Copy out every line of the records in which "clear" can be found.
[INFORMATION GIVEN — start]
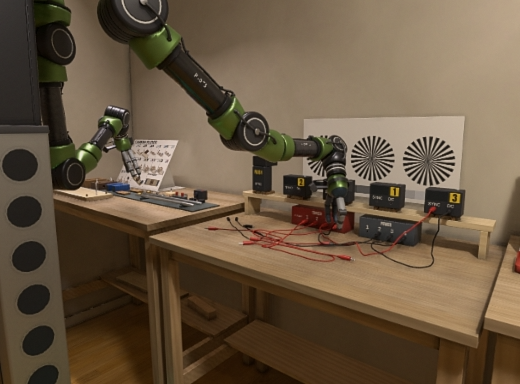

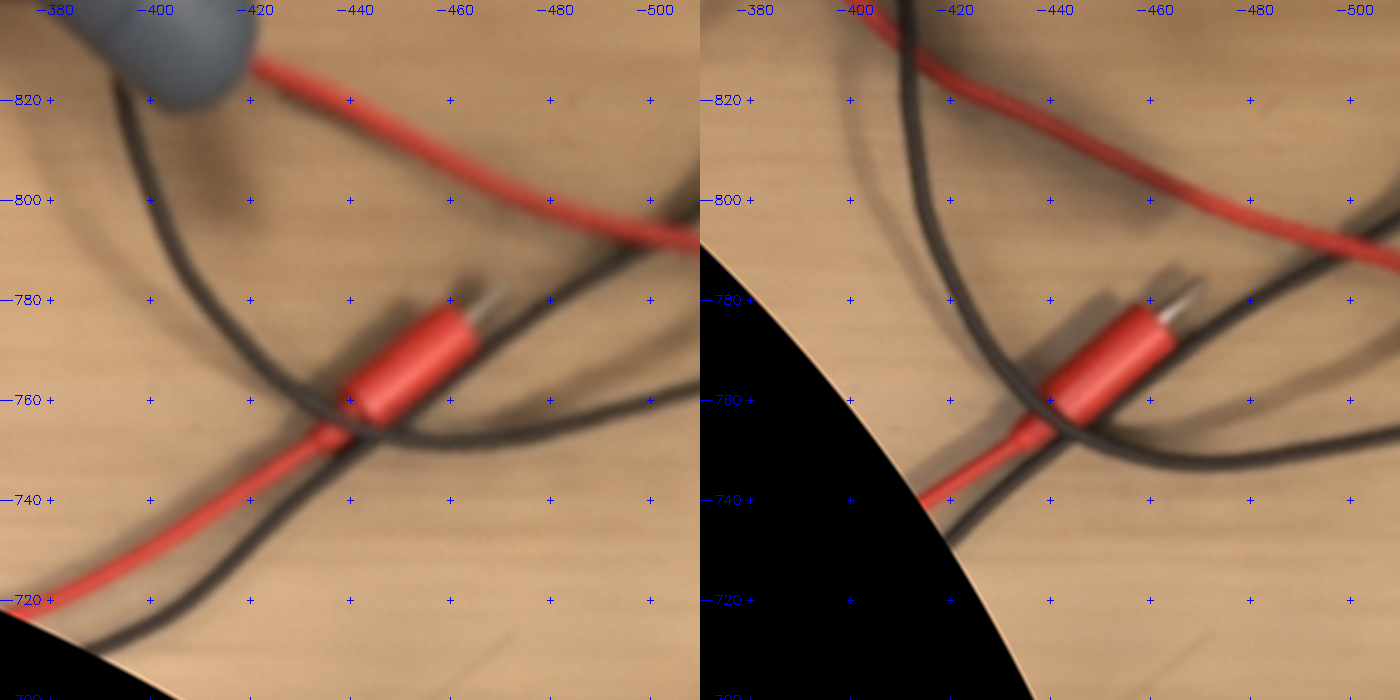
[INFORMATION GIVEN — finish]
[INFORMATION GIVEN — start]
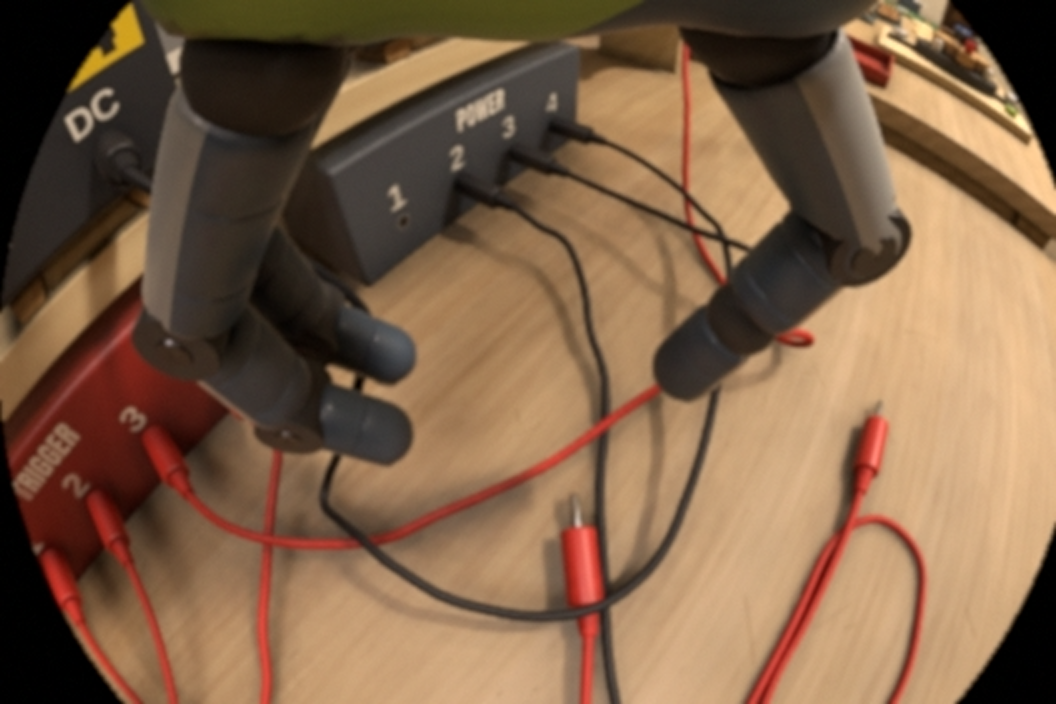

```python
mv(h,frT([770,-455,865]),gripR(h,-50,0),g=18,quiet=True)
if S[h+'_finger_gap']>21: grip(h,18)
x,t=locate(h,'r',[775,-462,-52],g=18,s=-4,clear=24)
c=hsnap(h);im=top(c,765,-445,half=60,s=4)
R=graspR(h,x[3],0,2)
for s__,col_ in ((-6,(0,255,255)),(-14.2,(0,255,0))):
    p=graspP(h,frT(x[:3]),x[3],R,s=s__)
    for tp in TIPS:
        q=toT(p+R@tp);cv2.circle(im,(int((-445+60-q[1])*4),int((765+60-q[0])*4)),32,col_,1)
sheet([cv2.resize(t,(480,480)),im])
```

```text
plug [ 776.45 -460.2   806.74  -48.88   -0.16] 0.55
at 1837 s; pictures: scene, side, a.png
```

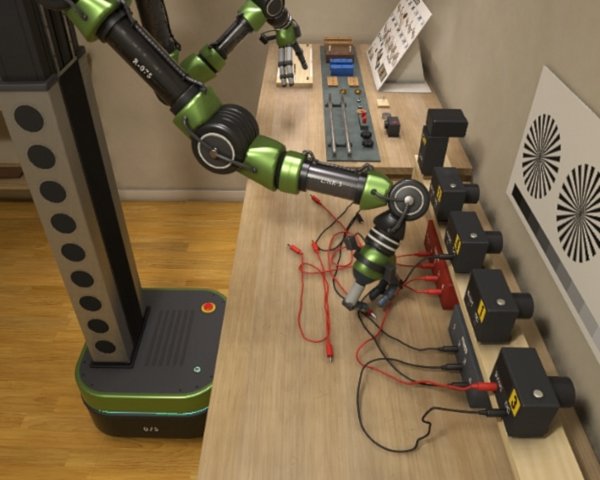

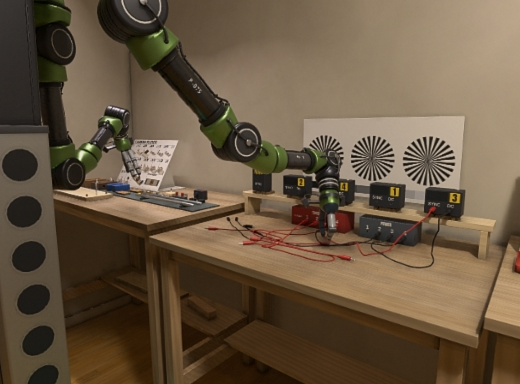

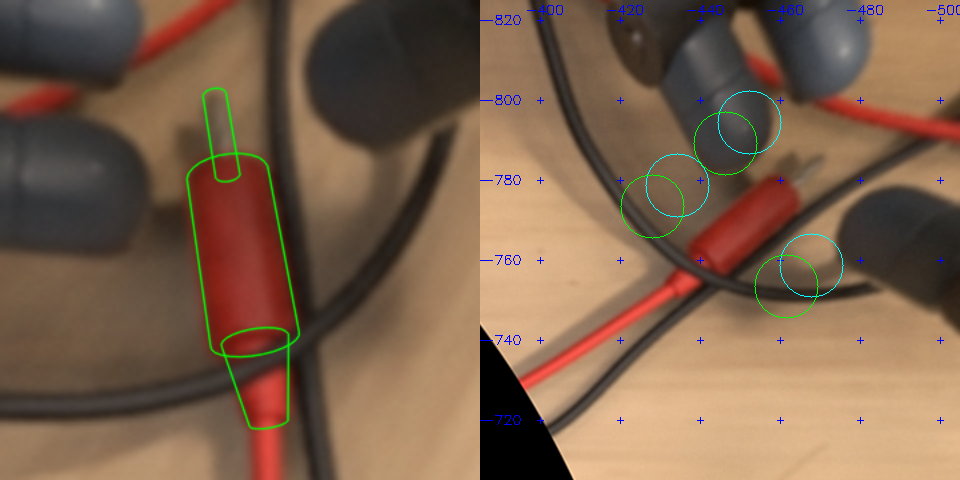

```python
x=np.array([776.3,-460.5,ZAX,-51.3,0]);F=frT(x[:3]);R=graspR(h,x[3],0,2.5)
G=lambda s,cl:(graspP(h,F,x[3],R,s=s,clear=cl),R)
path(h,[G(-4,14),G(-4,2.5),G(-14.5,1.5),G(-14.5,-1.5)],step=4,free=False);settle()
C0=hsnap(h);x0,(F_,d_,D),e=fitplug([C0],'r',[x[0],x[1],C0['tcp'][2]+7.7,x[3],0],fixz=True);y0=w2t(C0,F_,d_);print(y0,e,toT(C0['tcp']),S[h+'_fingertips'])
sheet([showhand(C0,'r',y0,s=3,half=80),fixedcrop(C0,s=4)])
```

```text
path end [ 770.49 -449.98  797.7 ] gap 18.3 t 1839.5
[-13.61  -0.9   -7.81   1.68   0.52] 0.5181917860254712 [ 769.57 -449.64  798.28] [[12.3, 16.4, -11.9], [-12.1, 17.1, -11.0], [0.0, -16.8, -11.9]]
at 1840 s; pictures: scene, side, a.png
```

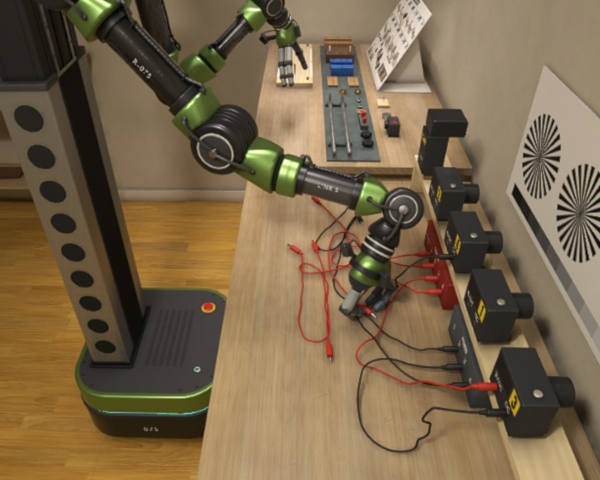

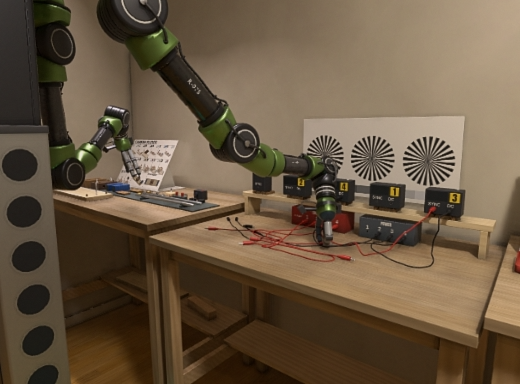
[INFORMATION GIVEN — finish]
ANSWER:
x,t=locate(h,'r',[775,-462,-52],g=18,s=-4,clear=24)
G=lambda s,cl:(graspP(h,F,x[3],R,s=s,clear=cl),R)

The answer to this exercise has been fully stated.